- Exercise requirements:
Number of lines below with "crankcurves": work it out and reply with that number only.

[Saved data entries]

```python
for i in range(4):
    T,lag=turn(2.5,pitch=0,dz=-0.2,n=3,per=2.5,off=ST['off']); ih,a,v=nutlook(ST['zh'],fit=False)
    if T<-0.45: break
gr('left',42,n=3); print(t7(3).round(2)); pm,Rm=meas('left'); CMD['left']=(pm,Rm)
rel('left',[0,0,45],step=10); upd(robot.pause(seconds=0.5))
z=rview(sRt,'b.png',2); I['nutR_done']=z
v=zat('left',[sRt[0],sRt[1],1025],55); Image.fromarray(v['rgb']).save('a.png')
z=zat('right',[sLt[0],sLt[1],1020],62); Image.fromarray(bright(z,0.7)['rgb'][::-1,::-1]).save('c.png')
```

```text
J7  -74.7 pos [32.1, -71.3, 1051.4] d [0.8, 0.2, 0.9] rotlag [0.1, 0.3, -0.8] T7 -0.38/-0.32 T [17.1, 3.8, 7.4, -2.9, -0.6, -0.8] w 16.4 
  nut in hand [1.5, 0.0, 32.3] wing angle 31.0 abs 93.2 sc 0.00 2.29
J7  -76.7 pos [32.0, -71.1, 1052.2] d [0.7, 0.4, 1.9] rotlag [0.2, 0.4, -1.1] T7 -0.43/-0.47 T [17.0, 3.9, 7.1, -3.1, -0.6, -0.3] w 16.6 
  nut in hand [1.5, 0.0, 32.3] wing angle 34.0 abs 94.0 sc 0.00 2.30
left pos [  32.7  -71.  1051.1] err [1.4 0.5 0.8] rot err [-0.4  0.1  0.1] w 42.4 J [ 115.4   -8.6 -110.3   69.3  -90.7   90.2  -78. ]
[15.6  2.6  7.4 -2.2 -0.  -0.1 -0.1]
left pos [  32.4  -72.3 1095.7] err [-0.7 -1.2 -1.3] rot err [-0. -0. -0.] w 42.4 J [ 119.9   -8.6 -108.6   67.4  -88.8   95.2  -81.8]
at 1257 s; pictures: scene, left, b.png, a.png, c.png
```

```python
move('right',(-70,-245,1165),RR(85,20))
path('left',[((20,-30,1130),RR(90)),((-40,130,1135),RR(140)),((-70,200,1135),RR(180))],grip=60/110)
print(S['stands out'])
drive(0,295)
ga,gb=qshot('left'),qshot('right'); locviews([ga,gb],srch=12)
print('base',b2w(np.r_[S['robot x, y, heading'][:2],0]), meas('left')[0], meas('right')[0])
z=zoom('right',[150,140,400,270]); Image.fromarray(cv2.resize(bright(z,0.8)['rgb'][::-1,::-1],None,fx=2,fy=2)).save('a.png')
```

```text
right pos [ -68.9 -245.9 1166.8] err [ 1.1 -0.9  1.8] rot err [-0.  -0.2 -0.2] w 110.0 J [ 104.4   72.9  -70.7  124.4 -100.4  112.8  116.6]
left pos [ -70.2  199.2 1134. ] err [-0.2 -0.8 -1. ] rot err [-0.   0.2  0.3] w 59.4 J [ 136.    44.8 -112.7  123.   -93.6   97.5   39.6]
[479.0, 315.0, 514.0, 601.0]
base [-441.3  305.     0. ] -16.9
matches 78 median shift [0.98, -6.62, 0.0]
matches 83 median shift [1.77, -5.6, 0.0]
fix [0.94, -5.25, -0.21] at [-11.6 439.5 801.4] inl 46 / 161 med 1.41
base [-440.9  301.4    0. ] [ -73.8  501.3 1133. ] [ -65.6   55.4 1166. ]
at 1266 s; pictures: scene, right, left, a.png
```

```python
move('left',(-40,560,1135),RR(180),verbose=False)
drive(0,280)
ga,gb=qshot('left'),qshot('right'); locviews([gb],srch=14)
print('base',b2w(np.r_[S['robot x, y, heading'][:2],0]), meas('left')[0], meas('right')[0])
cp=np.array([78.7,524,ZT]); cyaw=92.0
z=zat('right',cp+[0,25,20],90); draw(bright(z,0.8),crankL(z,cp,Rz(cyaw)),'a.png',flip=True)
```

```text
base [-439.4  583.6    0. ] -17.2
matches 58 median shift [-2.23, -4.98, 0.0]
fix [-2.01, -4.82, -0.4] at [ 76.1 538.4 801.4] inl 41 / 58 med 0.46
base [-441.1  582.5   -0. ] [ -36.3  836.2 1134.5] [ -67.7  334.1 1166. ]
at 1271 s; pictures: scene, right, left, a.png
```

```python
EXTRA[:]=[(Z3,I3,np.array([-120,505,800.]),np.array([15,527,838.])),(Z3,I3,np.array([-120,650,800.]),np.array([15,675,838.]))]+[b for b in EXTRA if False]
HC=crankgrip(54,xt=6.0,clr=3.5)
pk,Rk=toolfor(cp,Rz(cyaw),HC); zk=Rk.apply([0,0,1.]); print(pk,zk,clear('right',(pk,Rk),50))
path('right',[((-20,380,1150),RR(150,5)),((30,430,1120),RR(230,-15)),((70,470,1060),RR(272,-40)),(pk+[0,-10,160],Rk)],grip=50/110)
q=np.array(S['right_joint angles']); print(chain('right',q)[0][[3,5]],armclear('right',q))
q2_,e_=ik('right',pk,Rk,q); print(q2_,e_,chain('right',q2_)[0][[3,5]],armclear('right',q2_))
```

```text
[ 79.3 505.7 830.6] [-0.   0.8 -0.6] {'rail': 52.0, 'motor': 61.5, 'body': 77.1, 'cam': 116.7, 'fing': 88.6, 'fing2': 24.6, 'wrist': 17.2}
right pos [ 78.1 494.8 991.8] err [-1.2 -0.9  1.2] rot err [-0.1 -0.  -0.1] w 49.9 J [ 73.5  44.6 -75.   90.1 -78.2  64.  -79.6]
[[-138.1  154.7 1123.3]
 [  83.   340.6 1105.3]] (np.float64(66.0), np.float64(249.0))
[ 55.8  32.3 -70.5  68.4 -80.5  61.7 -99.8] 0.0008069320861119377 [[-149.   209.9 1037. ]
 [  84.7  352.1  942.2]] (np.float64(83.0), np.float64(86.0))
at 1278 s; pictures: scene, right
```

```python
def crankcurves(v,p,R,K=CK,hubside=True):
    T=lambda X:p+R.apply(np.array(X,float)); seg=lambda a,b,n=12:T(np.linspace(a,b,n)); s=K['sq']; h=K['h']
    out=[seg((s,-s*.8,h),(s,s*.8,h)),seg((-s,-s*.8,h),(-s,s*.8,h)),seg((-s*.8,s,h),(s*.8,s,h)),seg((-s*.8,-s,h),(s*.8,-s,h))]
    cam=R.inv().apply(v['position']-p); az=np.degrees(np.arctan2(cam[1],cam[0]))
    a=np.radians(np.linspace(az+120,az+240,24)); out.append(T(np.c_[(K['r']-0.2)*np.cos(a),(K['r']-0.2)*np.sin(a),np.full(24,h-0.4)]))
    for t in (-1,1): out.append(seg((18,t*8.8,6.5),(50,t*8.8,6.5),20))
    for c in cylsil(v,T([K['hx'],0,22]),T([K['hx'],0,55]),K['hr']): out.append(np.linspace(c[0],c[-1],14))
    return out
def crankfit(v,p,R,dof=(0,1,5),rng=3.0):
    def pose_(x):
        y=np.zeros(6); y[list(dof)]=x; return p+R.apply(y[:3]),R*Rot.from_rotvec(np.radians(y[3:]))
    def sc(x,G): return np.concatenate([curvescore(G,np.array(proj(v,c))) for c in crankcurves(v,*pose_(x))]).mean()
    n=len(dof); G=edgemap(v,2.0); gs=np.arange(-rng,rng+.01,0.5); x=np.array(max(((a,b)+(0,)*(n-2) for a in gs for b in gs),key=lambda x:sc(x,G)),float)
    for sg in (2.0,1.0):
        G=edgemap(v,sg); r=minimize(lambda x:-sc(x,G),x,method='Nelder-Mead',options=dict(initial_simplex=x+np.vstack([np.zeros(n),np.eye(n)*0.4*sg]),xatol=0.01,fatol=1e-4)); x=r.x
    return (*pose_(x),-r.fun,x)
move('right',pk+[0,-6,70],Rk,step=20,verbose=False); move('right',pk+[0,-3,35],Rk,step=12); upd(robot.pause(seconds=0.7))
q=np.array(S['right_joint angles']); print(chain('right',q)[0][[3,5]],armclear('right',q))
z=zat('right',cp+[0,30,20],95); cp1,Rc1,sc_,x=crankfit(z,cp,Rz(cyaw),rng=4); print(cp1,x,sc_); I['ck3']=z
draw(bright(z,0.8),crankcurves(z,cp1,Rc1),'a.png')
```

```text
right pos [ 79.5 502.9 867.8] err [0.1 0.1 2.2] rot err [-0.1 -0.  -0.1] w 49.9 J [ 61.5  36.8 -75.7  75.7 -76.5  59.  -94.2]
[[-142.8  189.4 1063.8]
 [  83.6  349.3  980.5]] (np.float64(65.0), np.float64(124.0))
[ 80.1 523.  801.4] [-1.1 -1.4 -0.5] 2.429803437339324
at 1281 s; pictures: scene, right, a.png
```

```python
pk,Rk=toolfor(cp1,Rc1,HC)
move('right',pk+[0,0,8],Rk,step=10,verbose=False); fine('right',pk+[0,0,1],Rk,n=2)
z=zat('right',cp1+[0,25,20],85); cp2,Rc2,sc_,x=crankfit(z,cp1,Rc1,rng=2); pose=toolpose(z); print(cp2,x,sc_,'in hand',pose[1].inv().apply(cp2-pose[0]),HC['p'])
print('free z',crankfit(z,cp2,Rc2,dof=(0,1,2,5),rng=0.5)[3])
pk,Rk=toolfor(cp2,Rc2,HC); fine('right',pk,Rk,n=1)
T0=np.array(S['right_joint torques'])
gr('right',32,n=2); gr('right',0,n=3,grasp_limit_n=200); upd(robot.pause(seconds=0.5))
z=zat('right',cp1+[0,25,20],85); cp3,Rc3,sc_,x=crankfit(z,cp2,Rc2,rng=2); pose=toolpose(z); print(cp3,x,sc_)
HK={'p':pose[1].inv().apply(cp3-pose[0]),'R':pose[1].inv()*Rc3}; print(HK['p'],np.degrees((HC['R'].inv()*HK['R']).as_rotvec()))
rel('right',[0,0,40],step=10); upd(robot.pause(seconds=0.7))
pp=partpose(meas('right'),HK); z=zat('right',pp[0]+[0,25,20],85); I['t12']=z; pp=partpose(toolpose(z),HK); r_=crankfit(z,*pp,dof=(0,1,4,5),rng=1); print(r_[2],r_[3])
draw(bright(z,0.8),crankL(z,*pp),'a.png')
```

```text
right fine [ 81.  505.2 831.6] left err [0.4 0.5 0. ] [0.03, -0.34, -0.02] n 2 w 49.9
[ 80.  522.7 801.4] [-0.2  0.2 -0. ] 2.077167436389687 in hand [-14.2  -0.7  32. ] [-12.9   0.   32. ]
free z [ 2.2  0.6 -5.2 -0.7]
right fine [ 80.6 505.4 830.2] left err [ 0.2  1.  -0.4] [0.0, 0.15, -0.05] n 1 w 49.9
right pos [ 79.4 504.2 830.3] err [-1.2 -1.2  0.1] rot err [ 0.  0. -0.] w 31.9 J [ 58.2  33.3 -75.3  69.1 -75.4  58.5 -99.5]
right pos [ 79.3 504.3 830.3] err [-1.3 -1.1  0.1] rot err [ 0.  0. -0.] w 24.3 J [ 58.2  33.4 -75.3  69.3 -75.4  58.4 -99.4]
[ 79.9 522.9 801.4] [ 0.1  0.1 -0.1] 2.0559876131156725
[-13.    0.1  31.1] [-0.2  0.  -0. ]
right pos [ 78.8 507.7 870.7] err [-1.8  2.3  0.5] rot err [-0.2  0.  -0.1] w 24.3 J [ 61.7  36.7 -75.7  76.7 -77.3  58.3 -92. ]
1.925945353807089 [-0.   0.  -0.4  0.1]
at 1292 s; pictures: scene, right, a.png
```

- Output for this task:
3